Maybe not two days, but this stretch has been going on for a bit and I could use a little rain during the day to cool the house off. I took the pup last night for her walk and she was exhausted in the first few minutes and oh so hot. I grabbed a soaked cold towel for her and placed that on her body, while she lay in he fan.
By the wee hours in the night, we both (pup and I) got up and went outside, it was too much. It was so cool and refreshing out, the sky was black and we could see the dancing stars up above the trees. She wandered around, did her thing and then finally decided it was time to come back in and snuggle in. Thank goodness, my eyes were closing outside and I was beginning to think I was going to be camping out there with her.
My version of camping is plugging in my blow up bed and adding a mattress topper for my back, a nice cocktail and someone feeding me grapes.

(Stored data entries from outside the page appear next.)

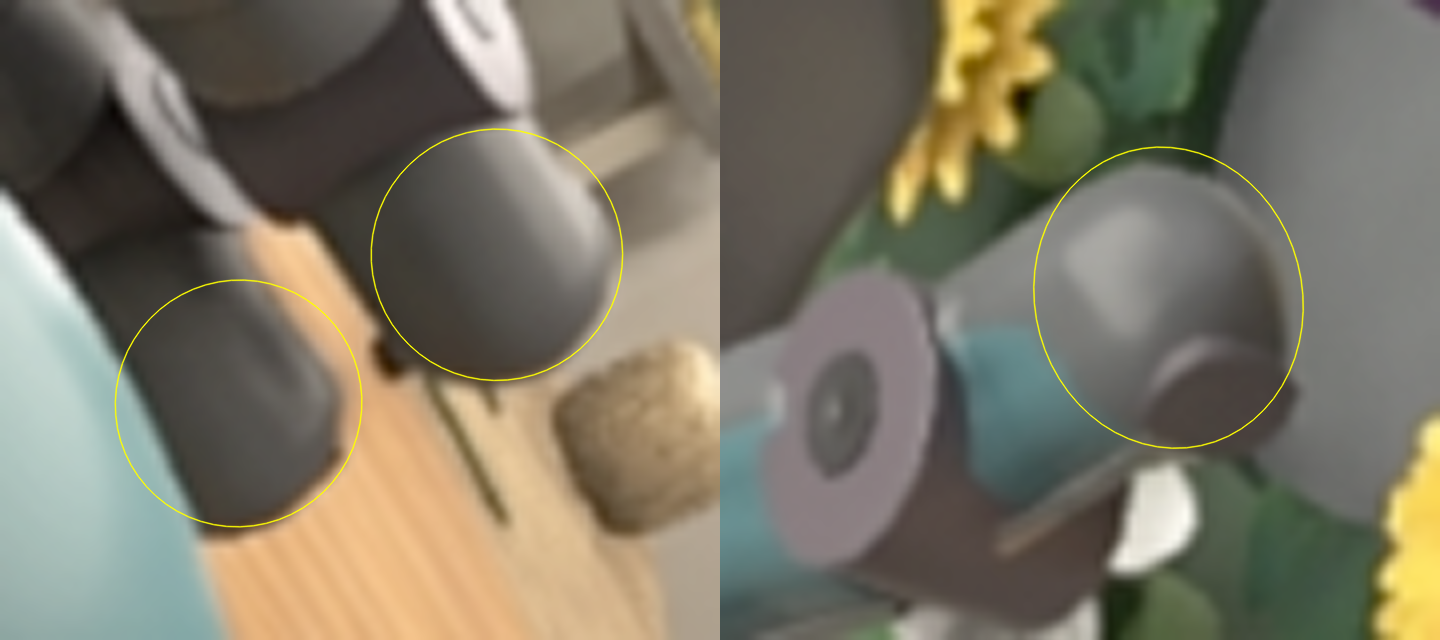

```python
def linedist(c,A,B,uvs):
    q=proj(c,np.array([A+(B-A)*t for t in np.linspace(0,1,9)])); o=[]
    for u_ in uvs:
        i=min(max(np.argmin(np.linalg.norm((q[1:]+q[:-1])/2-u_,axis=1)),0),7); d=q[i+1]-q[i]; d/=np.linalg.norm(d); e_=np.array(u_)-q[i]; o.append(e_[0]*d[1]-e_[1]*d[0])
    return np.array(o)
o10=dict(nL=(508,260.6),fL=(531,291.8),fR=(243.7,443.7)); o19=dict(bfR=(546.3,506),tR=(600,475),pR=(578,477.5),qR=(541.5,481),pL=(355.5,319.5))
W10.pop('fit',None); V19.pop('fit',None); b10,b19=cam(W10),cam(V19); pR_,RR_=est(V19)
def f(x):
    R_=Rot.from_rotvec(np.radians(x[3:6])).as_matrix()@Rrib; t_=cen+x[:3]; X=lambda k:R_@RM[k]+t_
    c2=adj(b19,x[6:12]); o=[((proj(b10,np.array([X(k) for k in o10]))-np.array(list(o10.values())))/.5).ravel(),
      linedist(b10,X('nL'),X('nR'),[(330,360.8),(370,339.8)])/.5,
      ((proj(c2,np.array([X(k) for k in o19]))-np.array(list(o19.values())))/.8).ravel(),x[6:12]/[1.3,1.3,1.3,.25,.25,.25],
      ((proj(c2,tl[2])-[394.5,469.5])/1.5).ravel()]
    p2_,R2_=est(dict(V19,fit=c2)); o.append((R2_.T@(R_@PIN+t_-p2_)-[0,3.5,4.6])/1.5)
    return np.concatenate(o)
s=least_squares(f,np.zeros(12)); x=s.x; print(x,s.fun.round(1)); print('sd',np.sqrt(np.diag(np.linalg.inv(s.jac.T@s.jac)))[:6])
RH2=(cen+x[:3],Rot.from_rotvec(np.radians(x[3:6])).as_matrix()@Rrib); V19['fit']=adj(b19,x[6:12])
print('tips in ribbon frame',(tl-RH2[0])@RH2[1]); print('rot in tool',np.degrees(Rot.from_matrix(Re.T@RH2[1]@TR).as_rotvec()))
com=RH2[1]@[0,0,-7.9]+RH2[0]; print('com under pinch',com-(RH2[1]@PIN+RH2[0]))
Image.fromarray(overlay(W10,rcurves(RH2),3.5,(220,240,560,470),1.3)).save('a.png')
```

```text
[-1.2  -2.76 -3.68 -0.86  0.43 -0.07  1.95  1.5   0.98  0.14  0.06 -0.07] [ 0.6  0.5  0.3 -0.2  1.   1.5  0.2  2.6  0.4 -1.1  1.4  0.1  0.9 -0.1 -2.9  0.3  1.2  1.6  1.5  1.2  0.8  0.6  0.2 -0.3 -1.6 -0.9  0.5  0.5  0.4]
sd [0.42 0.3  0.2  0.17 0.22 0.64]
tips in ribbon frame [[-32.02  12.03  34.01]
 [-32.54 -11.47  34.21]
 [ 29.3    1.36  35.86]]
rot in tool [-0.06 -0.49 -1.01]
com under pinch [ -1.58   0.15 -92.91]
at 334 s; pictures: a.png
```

The reality version of the only time we took the girls all camping was clean up, feed them, run here, I’m hungry, I’m scared, it’s raining, cook again and clean up. It was beautiful out (pouring rain) but we did not get the time to appreciate it with some meditation or book reading; when the kids are 3, 6 and 9 they are truly at different stages and the tenting was too much for them.
I shouldn’t say it was the only time as Mr. Jones camped in the yard with them after and we did camp at the provincial park, but normally I enjoyed my bed. We found that I functioned better if I could have a bed, if not my mobility would suffer and I would struggle.

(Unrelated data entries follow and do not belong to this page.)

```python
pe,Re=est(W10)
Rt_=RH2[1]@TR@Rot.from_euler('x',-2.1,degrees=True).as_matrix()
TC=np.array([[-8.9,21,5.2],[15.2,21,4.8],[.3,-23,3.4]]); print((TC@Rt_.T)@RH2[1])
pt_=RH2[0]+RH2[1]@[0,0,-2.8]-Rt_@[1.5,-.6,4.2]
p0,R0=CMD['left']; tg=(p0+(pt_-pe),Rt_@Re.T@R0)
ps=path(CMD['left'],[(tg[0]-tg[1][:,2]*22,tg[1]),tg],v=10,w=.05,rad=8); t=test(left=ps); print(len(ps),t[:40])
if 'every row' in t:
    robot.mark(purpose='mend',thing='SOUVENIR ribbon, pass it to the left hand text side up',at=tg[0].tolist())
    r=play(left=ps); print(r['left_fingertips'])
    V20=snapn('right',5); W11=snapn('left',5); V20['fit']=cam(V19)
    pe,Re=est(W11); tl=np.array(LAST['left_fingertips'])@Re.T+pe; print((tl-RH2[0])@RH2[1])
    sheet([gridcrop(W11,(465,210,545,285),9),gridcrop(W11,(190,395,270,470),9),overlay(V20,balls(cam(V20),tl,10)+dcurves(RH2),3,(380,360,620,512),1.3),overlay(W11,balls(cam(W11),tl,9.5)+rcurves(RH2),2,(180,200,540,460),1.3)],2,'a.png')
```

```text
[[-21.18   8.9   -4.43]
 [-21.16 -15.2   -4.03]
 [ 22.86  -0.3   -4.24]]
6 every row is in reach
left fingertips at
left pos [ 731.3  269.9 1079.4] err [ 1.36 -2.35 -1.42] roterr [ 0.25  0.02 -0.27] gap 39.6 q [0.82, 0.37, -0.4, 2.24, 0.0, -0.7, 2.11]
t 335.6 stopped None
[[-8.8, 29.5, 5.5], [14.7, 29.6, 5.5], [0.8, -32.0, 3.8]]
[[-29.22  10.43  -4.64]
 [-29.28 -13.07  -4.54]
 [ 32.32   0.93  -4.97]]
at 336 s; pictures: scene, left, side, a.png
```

Seeing people drive by with their campers and motor homes, I would like to purchase a home on wheels. I could sleep when I need to and we could spend the weekends with the pup in the mountains, it’s such a short drive for us, two hours to the back side and another two to be in the heart of Jasper. It’s on our bucket listing of things for our future that we plan on buying and enjoying for many years.
We are not big on toys, Mr. Jones collection of toys are his books, football memorabilia and he loves the old army toys and tanks. I am a Mickey & Minnie girl so love anything with them on it. We spend our weekends currently prepping the house for the fall and winter so we do not have too much to do at once and are getting giddy for fall as it is our favourite season. Pumpkin everything!!! Mr. Jones eyes roll when I mention pumpkin.
I am online checking out all the things I want to craft with my own hands and found some darling pillows that I could create based off my moods. How perfect! The simplicity is again what keeps running through my thoughts, keep it simple to make life simple and keep returning to all the things that you loved so much.
It feels as if, another door to a new dimension has opened up, as I go back to the creative side of things. I pushed it so far away and then found I could not function properly, my body and mind were in disarray.
My emotions were out of whack, as so much came out in those meticulous tasks; the tears, concentration and love. I am giddy thinking of the endless possibilities and the kids will probably be wondering why did we get more pillows for Christmas? Surprise!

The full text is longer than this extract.